La victime, son histoire, sa personnalité, la fracture que représente la rencontre avec le crime ou le délit, doivent être davantage pris en compte. Je sais bien qu'il m'est reproché parfois d'être « compassionnel », mais je crois qu'il n'est pas absurde dans notre société de faire preuve d'un peu d'humanité. C'est même nécessaire, mais on ne doit pas simplement en faire preuve à l'endroit du coupable, on doit en faire preuve aussi à l'endroit de la victime.
La victime n'est pas l'empêcheur de tourner en rond, elle a des choses à dire, la victime a des droits à faire valoir. La victime attend de la justice réparation, elle n'attend pas vengeance. Elle attend une prise en considération de sa douleur.
Je comprends bien lors d'une audience correctionnelle avec 30, 40, ou 50 affaires, on n'a pas toujours le temps de prendre cela en compte. Mais pour celle ou celui qui est victime du crime ou de délit, pour sa famille, ce n'est pas un acte banal que de se trouver à la cour ou au tribunal. Attacher de l'importance à la victime, ce n'est pas faire preuve de compassion à bon marché. L'institution judiciaire est d'abord l'institution des victimes et vous les magistrats, vous travaillez d'abord pour elles.

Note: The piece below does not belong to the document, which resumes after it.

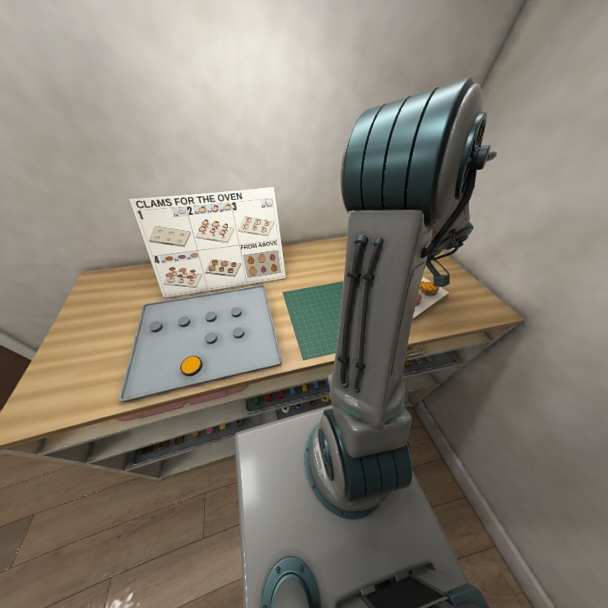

D'autres professionnels, en prison ou ailleurs, accompagneront le prévenu, le condamné, sur le chemin nécessaire de la réinsertion. Mais quand la victime sort du tribunal, elle sort avec sa douleur et votre décision. Et elle pourra s'apaiser si elle a le sentiment que votre décision est juste et que vous avez pris en compte sa souffrance. Si elle n'a pas ce sentiment, elle ressentira colère et humiliation. C'est pour cela que le métier de magistrat est si difficile, non pas parce qu'il faut trancher entre deux vérités - c'est là un travail de professionnel que vous faites avec beaucoup d'expérience et beaucoup de compétence - mais parce qu'il faut à la fois faire preuve de sévérité à l'endroit du coupable et d'humanité à l'endroit de la victime. Cela doit se faire dans une même décision, au même moment, par des femmes et des hommes surchargés de travail et de responsabilités.

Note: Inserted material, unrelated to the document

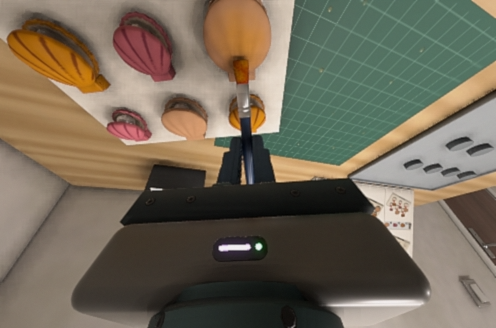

Mesdames et Messieurs, j'espère que vous avez compris qu'il est très important pour moi d'être avec vous à Dijon. Je veux dire aux citoyens assesseurs qu'ils font honneur au mot citoyen, qu'ils lui donnent un contenu. Ils sont beaucoup plus regardés qu'ils ne l'imaginent et, bientôt, partout en France, il y aura des femmes et des hommes comme eux qui pourront dire : « l'espace d'une ou plusieurs journées, nous avons été juges. C'est un grand honneur, c'est une grande responsabilité et c'est également une grande difficulté ». Dans quelques années, l'institution judiciaire aura été considérablement renforcée pour une raison simple : on est toujours renforcé lorsque l'on fait confiance au peuple.Je vous remercie.